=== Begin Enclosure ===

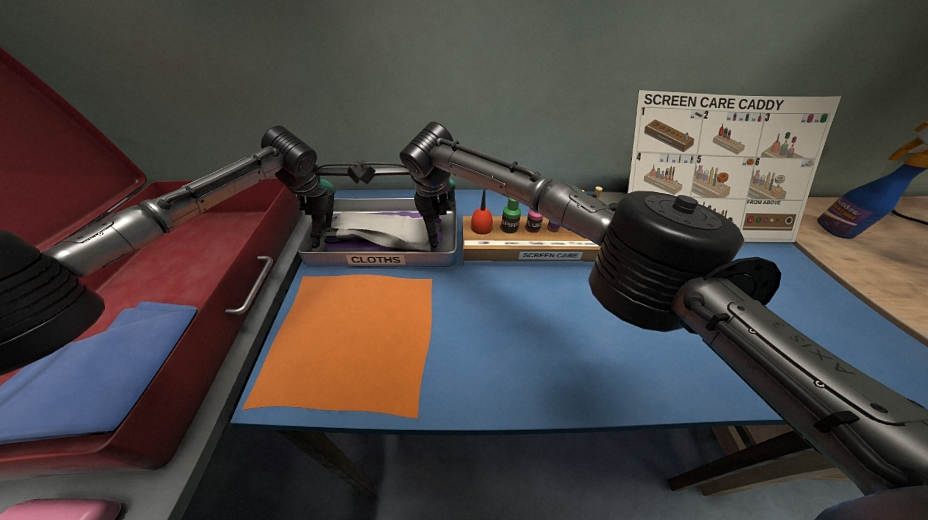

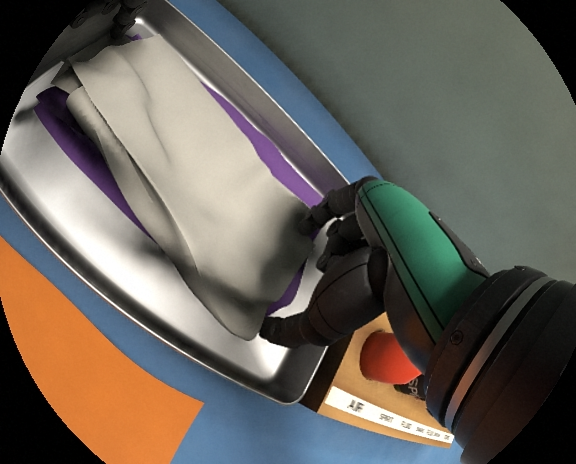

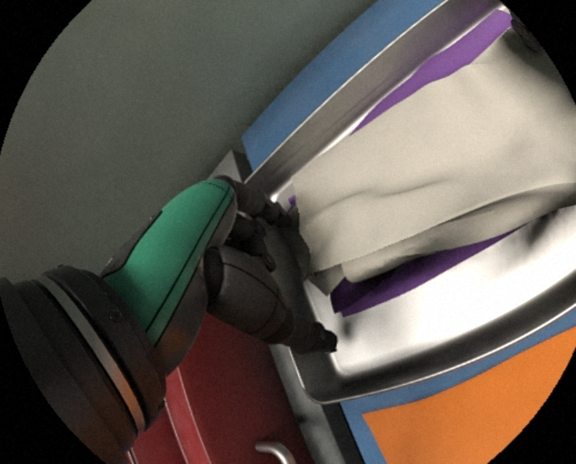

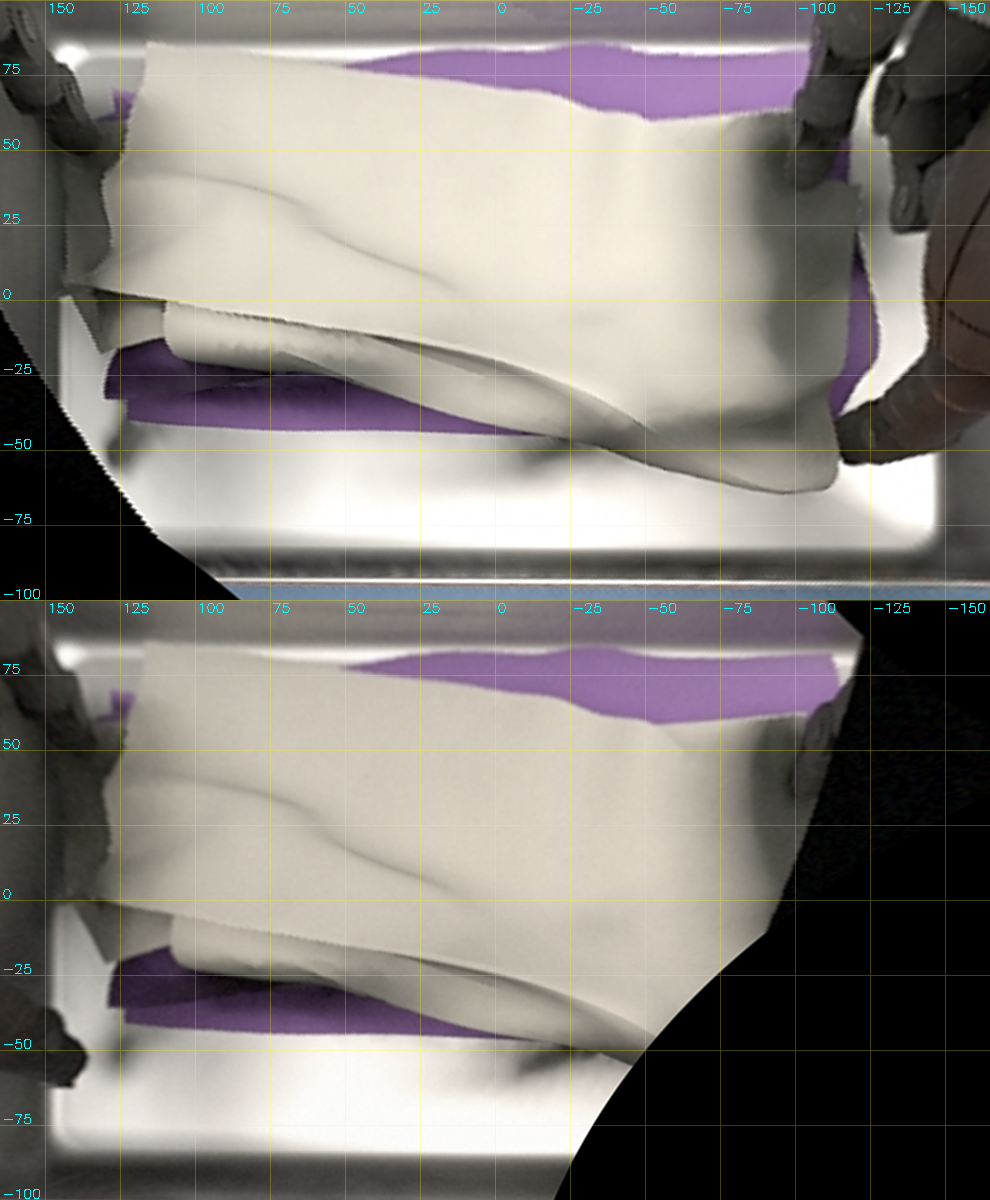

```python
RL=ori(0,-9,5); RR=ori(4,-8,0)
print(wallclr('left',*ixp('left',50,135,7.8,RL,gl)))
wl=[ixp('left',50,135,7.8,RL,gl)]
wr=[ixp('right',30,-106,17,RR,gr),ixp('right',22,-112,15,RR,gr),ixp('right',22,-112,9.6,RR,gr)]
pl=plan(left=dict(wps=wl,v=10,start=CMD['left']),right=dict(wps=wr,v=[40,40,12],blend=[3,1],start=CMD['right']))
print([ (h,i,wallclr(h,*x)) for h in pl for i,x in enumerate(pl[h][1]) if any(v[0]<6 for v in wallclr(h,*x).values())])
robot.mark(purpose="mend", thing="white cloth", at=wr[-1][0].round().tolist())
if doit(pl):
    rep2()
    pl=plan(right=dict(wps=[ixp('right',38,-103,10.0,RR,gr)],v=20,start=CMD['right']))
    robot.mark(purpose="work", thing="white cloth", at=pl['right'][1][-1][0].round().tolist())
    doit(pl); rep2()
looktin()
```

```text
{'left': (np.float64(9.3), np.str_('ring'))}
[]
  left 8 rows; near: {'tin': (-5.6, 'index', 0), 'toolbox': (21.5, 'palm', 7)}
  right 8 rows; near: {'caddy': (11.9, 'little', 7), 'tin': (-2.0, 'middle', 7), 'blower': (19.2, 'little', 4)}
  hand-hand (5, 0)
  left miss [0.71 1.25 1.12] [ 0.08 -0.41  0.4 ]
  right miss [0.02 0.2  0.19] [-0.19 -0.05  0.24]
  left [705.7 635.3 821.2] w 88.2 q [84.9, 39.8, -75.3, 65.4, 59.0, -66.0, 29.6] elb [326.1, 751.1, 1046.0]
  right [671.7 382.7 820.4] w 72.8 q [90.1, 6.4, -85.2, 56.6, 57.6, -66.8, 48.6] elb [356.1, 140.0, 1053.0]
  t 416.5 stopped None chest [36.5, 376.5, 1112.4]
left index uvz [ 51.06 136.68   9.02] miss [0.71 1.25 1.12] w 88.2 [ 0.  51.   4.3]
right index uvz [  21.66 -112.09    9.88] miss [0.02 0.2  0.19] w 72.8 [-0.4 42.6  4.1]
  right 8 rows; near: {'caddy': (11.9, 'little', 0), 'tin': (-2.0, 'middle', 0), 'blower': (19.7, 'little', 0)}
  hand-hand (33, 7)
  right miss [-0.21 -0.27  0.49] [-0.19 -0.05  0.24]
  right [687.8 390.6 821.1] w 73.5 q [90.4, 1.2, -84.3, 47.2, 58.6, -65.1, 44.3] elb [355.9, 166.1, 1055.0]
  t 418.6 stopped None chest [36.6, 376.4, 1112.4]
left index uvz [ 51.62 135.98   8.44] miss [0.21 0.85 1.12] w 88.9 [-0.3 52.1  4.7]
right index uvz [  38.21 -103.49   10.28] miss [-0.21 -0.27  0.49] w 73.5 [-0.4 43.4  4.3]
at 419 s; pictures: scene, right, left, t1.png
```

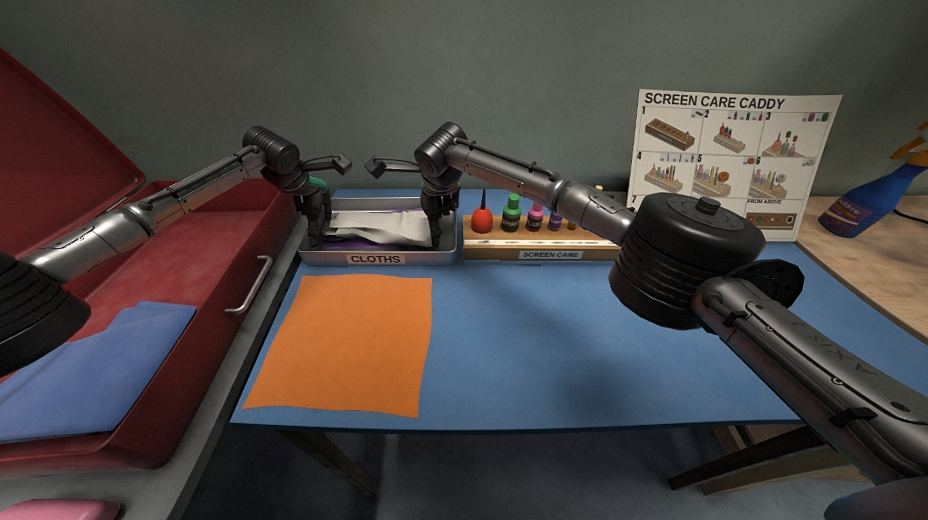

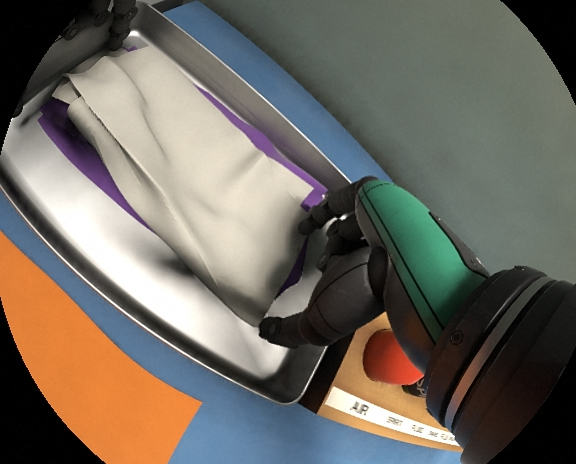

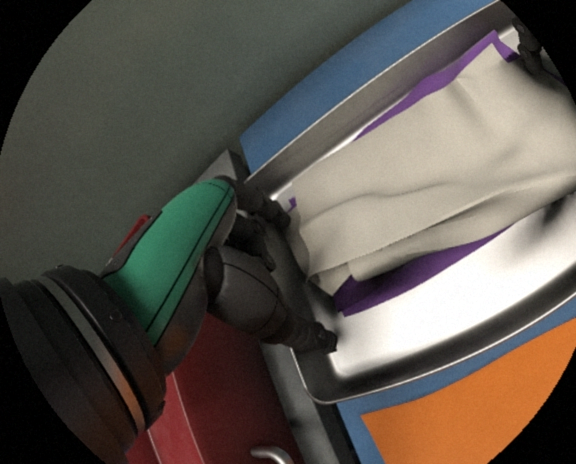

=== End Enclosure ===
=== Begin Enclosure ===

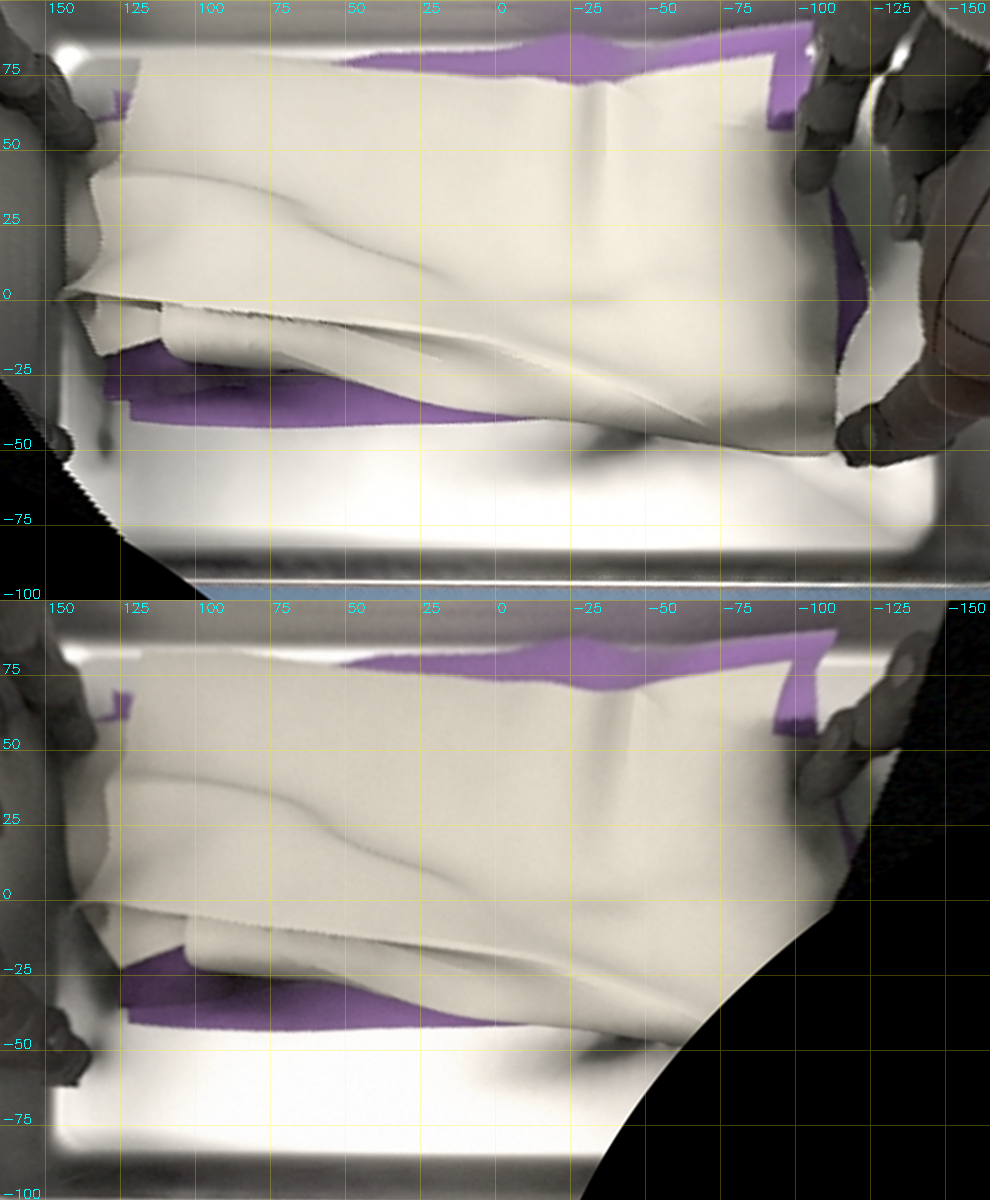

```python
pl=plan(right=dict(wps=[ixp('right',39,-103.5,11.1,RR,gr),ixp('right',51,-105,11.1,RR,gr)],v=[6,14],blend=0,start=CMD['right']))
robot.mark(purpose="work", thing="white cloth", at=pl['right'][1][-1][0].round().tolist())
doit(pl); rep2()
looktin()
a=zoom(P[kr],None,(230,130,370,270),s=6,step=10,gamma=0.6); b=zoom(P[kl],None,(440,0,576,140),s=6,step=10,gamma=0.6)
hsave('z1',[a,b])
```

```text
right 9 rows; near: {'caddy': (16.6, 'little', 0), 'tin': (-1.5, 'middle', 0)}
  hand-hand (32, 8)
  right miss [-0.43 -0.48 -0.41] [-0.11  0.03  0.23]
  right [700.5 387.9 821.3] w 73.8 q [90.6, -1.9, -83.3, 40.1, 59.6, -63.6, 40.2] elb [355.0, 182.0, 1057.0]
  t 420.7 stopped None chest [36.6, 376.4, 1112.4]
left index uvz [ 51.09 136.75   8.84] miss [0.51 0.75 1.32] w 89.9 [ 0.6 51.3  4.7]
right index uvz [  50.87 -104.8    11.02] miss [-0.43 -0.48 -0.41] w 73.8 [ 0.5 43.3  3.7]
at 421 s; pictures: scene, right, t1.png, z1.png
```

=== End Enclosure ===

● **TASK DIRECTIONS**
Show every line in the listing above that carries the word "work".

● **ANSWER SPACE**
    robot.mark(purpose="work", thing="white cloth", at=pl['right'][1][-1][0].round().tolist())
robot.mark(purpose="work", thing="white cloth", at=pl['right'][1][-1][0].round().tolist())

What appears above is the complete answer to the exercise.